BORIS JOHNSON, BRITISH PRIME MINISTER: If there are lessons to be learned, if there are changes that need to be made to our legal system to stop such events happening again, we will not hesitate to take that action.

[04:25:00]

ROBERTSON: The lesson for many people here coming out of lockdown, and only allowed to meet friends outdoors is how safe will they be.

(END VIDEOTAPE)

ROBERTSON: And we're beginning to learn new details about some of the victims. One of them, James Furlong, a teacher at a local school. He was the head of a history, politics and governance department at hat school. Friends and family have described him as a kind man, a gentle man, some who were talented and inspirational to the students, who wanted to teach them about the world and how the world worked. So a sad loss. We're learning more about the victims.

CHURCH: Yes, that is heartbreaking, Nic Robertson bringing us the details. Many thanks to you.

And you are watching CNN NEWSROOM. We'll be right back.

(COMMERCIAL BREAK)

CHURCH: Silence is violence. No justice no peace. Some of the slogans chanted by hundreds of protesters who marched through London this weekend in support of the Black Lives Matter movement that has swept the globe. Now this is the fourth consecutive weekend of anti-racism protests in the U.K.

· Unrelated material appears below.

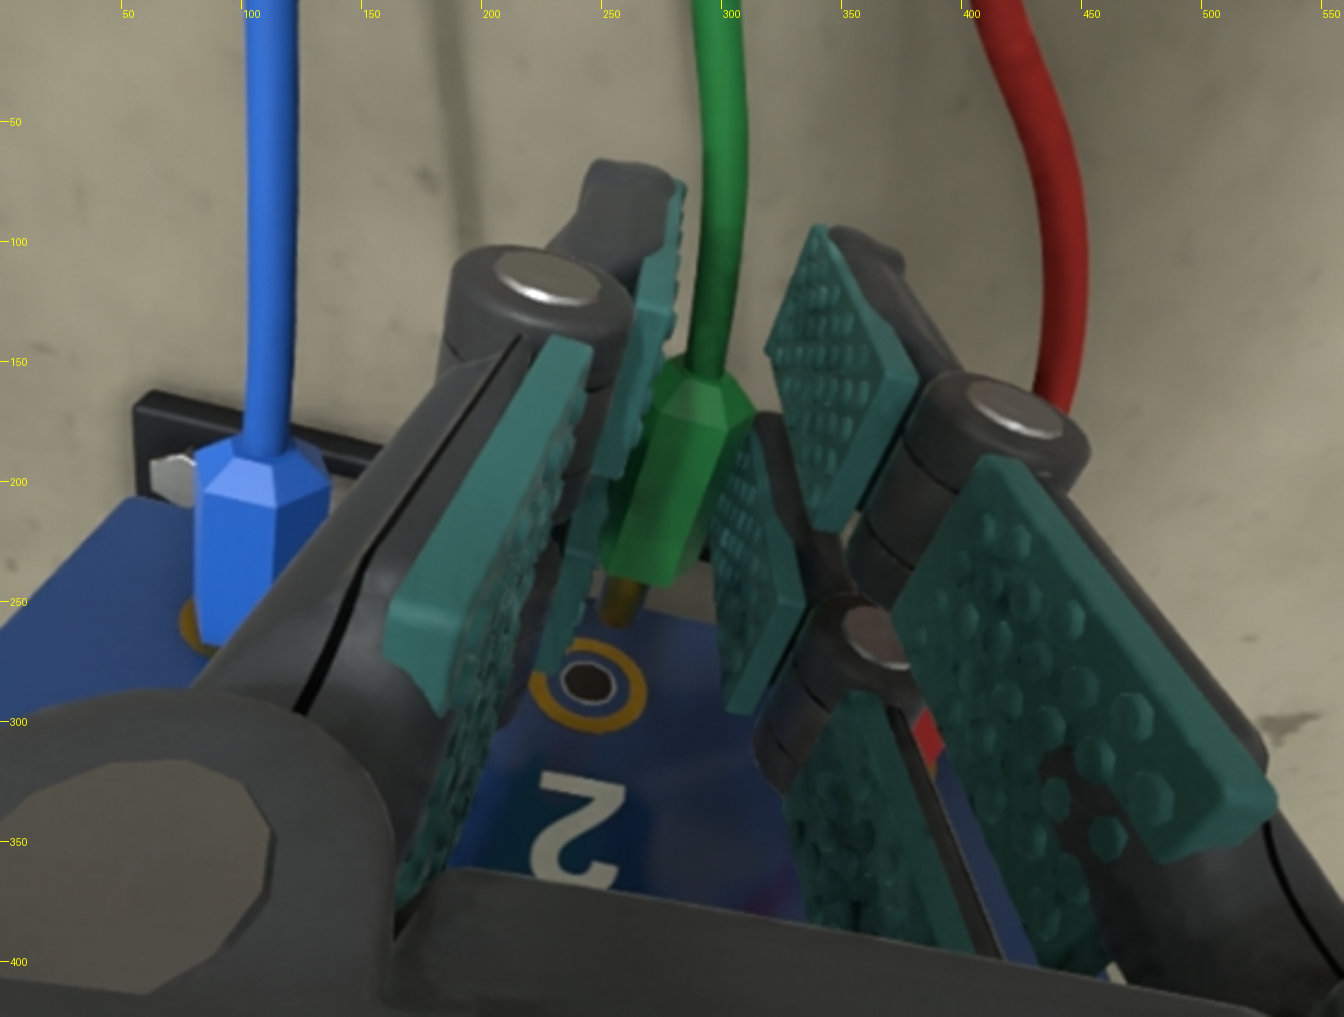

Extensive polling conducted by CNN in England, Scotland and Wales on the issue of racism has uncovered divisions between black and white people in their experience and attitudes towards race. The poll found Black people are twice as likely as white people to say there is discrimination in British policing, media and politics.

In this example, twice as many say they have experienced disrespect from police and think the country has not done enough to address racial injustice.